Una situazione dalla quale è possibile uscire solo con l’effettuazione regolare di tutti i treni e con l’incremento del traffico, a partire dall’inserimento immediato del treno 12822, Siracusa-Gela, da alcuni anni attestato a Rosolini, che giungendo nel capoluogo poco prima delle 8, ridarebbe la possibilità a vecchi e nuovi pendolari, e ai numerosi turisti, di tornare a usare il treno come mezzo per i loro spostamenti, e rioffrirebbe alla popolazione scolastica di Scicli, Modica e Ragusa, la possibilità di effettuare gite a Donnafugata, come accadeva fino al 2010, anno in cui tale corsa venne depennata tra Rosolini, Ragusa e Gela.

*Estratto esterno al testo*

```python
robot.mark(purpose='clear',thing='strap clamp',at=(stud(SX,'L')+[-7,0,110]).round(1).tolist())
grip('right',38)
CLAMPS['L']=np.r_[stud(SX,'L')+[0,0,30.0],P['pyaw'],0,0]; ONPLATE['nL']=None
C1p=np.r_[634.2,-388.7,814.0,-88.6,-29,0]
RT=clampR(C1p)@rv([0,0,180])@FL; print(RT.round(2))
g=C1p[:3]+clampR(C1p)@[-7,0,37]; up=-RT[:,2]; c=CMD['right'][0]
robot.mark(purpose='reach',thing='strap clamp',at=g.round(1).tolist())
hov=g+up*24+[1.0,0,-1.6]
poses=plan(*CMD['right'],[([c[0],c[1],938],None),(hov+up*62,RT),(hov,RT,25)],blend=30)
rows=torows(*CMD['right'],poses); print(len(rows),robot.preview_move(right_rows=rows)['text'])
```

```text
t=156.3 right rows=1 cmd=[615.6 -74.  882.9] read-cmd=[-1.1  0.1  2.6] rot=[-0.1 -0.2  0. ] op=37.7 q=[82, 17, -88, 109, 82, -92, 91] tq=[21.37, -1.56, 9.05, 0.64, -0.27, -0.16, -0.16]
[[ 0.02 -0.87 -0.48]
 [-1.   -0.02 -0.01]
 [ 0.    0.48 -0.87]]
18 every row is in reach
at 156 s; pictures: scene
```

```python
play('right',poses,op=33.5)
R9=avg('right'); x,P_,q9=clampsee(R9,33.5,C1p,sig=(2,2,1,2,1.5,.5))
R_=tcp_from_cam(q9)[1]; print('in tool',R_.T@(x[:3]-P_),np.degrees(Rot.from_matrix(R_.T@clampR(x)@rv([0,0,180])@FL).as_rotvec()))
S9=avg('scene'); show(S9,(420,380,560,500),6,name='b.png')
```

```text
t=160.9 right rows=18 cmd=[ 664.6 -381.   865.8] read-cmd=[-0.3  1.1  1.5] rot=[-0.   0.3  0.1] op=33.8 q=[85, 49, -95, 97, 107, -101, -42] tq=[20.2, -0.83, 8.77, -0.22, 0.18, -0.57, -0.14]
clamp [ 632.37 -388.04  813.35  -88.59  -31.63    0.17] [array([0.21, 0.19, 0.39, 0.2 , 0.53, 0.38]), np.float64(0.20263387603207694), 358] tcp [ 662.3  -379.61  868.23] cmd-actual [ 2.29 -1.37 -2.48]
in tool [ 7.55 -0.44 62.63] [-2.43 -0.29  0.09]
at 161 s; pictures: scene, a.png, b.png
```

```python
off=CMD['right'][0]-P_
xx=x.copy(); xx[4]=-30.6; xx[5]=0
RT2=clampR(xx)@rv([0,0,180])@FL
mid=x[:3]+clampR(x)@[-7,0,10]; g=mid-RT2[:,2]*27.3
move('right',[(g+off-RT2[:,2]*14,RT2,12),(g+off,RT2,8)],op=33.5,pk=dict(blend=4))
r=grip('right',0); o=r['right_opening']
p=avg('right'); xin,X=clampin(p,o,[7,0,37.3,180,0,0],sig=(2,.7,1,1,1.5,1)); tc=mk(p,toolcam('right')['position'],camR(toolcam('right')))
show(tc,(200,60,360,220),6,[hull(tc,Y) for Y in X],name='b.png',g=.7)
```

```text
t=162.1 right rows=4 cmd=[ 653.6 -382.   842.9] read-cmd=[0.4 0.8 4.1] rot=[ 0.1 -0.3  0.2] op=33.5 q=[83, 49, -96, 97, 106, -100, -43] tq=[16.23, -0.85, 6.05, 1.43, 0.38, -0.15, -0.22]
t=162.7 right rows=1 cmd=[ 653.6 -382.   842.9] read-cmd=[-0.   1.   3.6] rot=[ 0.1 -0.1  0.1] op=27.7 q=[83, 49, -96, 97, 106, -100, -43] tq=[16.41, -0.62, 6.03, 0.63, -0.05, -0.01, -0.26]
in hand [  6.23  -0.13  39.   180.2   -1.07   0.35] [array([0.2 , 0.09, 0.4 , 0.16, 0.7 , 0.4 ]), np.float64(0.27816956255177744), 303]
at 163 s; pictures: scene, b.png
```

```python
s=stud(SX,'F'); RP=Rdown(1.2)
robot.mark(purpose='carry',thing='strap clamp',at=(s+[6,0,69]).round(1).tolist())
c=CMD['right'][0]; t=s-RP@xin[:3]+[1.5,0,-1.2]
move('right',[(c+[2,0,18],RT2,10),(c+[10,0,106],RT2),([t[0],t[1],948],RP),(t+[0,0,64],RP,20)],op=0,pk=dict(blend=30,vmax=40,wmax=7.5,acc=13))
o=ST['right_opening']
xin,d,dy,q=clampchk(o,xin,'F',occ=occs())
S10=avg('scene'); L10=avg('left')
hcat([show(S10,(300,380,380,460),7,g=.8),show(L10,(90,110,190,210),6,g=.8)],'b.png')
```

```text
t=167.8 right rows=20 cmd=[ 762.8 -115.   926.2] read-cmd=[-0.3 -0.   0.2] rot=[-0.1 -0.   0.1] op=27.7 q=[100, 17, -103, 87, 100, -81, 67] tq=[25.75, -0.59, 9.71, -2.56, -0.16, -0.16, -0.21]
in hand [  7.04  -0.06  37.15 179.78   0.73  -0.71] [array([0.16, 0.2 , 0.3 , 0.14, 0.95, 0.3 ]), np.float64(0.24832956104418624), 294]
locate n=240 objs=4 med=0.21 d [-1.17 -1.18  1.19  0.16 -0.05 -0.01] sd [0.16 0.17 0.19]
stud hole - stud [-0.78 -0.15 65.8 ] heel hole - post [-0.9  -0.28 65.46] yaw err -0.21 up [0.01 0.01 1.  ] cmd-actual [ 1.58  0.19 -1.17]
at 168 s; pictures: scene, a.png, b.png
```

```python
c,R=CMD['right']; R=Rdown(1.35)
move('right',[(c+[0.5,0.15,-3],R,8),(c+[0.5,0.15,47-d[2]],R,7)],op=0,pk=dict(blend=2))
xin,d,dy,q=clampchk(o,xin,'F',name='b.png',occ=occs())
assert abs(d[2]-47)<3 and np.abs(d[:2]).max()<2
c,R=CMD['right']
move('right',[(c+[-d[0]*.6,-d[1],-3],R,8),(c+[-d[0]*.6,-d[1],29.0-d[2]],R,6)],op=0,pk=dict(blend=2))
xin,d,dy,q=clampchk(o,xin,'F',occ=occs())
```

Bocciata inoltre la "politica degli annunci" del governo Crocetta che alcune settimane fa ha annunciato che sarebbe stato istituito un treno «intercity» tra Licata-Gela e Comiso, per favorire l’afflusso di passeggeri all’aeroporto, mentre, nella realtà, dopo la tragica morte dei tre ferrovieri a Butera, lo scorso 17 luglio, la linea Gela-Canicattì è stata chiusa, e tale rimarrà per almeno altri 10 mesi, senza che vi si stiano facendo interventi migliorativi; anzi è diventata oggetto di furti e saccheggi. Dall’incontro è anche venuto fuori come i fondi regionali promessi ai comuni, dai quali quello di Ragusa avrebbe attinto per lanciare il bando di progettazione preliminare della metroferrovia, siano rimasti lettera morta.